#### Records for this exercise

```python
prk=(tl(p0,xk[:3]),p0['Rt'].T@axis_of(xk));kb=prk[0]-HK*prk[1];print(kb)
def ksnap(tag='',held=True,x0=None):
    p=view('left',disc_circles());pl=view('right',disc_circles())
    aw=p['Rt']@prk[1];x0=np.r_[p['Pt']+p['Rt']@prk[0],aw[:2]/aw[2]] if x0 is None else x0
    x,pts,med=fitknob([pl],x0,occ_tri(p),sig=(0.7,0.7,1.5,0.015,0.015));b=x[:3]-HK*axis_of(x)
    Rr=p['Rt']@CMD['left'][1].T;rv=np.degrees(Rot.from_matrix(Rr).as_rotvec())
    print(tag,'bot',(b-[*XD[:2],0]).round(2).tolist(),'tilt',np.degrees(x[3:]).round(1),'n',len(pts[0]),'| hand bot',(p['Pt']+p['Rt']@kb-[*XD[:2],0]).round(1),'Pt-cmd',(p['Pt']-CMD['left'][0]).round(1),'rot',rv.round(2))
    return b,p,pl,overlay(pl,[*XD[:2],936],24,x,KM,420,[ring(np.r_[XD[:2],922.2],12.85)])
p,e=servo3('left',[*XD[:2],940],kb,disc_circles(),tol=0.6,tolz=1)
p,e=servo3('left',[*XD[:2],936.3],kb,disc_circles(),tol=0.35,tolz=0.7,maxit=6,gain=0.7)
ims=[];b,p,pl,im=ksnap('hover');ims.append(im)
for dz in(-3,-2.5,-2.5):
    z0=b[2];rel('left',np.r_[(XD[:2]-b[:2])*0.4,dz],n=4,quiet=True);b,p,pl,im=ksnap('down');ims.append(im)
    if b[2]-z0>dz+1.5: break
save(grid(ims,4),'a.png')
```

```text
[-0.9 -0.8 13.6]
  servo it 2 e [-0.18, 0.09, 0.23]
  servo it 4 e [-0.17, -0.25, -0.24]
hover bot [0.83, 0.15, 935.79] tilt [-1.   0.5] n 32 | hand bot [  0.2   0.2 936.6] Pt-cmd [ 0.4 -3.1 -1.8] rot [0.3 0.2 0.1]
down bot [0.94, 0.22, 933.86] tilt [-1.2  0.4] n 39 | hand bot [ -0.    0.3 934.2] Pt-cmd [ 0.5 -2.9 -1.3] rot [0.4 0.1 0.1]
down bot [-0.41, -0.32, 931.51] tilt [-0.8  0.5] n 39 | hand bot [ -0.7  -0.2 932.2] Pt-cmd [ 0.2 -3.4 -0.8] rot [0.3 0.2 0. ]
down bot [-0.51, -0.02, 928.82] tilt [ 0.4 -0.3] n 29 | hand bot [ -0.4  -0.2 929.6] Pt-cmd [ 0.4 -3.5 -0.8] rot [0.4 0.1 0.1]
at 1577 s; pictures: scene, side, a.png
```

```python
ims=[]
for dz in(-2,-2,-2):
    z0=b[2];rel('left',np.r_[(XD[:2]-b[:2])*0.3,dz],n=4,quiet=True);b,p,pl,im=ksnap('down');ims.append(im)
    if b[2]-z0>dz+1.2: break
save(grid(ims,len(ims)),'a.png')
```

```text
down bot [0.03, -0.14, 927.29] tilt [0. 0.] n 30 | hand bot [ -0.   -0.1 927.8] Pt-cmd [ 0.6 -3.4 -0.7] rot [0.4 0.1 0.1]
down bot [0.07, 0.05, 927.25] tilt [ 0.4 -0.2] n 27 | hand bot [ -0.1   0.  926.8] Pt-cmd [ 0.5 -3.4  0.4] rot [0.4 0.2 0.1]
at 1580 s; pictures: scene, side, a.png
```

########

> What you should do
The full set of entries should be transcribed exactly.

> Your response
```python
prk=(tl(p0,xk[:3]),p0['Rt'].T@axis_of(xk));kb=prk[0]-HK*prk[1];print(kb)
def ksnap(tag='',held=True,x0=None):
    p=view('left',disc_circles());pl=view('right',disc_circles())
    aw=p['Rt']@prk[1];x0=np.r_[p['Pt']+p['Rt']@prk[0],aw[:2]/aw[2]] if x0 is None else x0
    x,pts,med=fitknob([pl],x0,occ_tri(p),sig=(0.7,0.7,1.5,0.015,0.015));b=x[:3]-HK*axis_of(x)
    Rr=p['Rt']@CMD['left'][1].T;rv=np.degrees(Rot.from_matrix(Rr).as_rotvec())
    print(tag,'bot',(b-[*XD[:2],0]).round(2).tolist(),'tilt',np.degrees(x[3:]).round(1),'n',len(pts[0]),'| hand bot',(p['Pt']+p['Rt']@kb-[*XD[:2],0]).round(1),'Pt-cmd',(p['Pt']-CMD['left'][0]).round(1),'rot',rv.round(2))
    return b,p,pl,overlay(pl,[*XD[:2],936],24,x,KM,420,[ring(np.r_[XD[:2],922.2],12.85)])
p,e=servo3('left',[*XD[:2],940],kb,disc_circles(),tol=0.6,tolz=1)
p,e=servo3('left',[*XD[:2],936.3],kb,disc_circles(),tol=0.35,tolz=0.7,maxit=6,gain=0.7)
ims=[];b,p,pl,im=ksnap('hover');ims.append(im)
for dz in(-3,-2.5,-2.5):
    z0=b[2];rel('left',np.r_[(XD[:2]-b[:2])*0.4,dz],n=4,quiet=True);b,p,pl,im=ksnap('down');ims.append(im)
    if b[2]-z0>dz+1.5: break
save(grid(ims,4),'a.png')
```

```text
[-0.9 -0.8 13.6]
  servo it 2 e [-0.18, 0.09, 0.23]
  servo it 4 e [-0.17, -0.25, -0.24]
hover bot [0.83, 0.15, 935.79] tilt [-1.   0.5] n 32 | hand bot [  0.2   0.2 936.6] Pt-cmd [ 0.4 -3.1 -1.8] rot [0.3 0.2 0.1]
down bot [0.94, 0.22, 933.86] tilt [-1.2  0.4] n 39 | hand bot [ -0.    0.3 934.2] Pt-cmd [ 0.5 -2.9 -1.3] rot [0.4 0.1 0.1]
down bot [-0.41, -0.32, 931.51] tilt [-0.8  0.5] n 39 | hand bot [ -0.7  -0.2 932.2] Pt-cmd [ 0.2 -3.4 -0.8] rot [0.3 0.2 0. ]
down bot [-0.51, -0.02, 928.82] tilt [ 0.4 -0.3] n 29 | hand bot [ -0.4  -0.2 929.6] Pt-cmd [ 0.4 -3.5 -0.8] rot [0.4 0.1 0.1]
at 1577 s; pictures: scene, side, a.png
```

```python
ims=[]
for dz in(-2,-2,-2):
    z0=b[2];rel('left',np.r_[(XD[:2]-b[:2])*0.3,dz],n=4,quiet=True);b,p,pl,im=ksnap('down');ims.append(im)
    if b[2]-z0>dz+1.2: break
save(grid(ims,len(ims)),'a.png')
```

```text
down bot [0.03, -0.14, 927.29] tilt [0. 0.] n 30 | hand bot [ -0.   -0.1 927.8] Pt-cmd [ 0.6 -3.4 -0.7] rot [0.4 0.1 0.1]
down bot [0.07, 0.05, 927.25] tilt [ 0.4 -0.2] n 27 | hand bot [ -0.1   0.  926.8] Pt-cmd [ 0.5 -3.4  0.4] rot [0.4 0.2 0.1]
at 1580 s; pictures: scene, side, a.png
```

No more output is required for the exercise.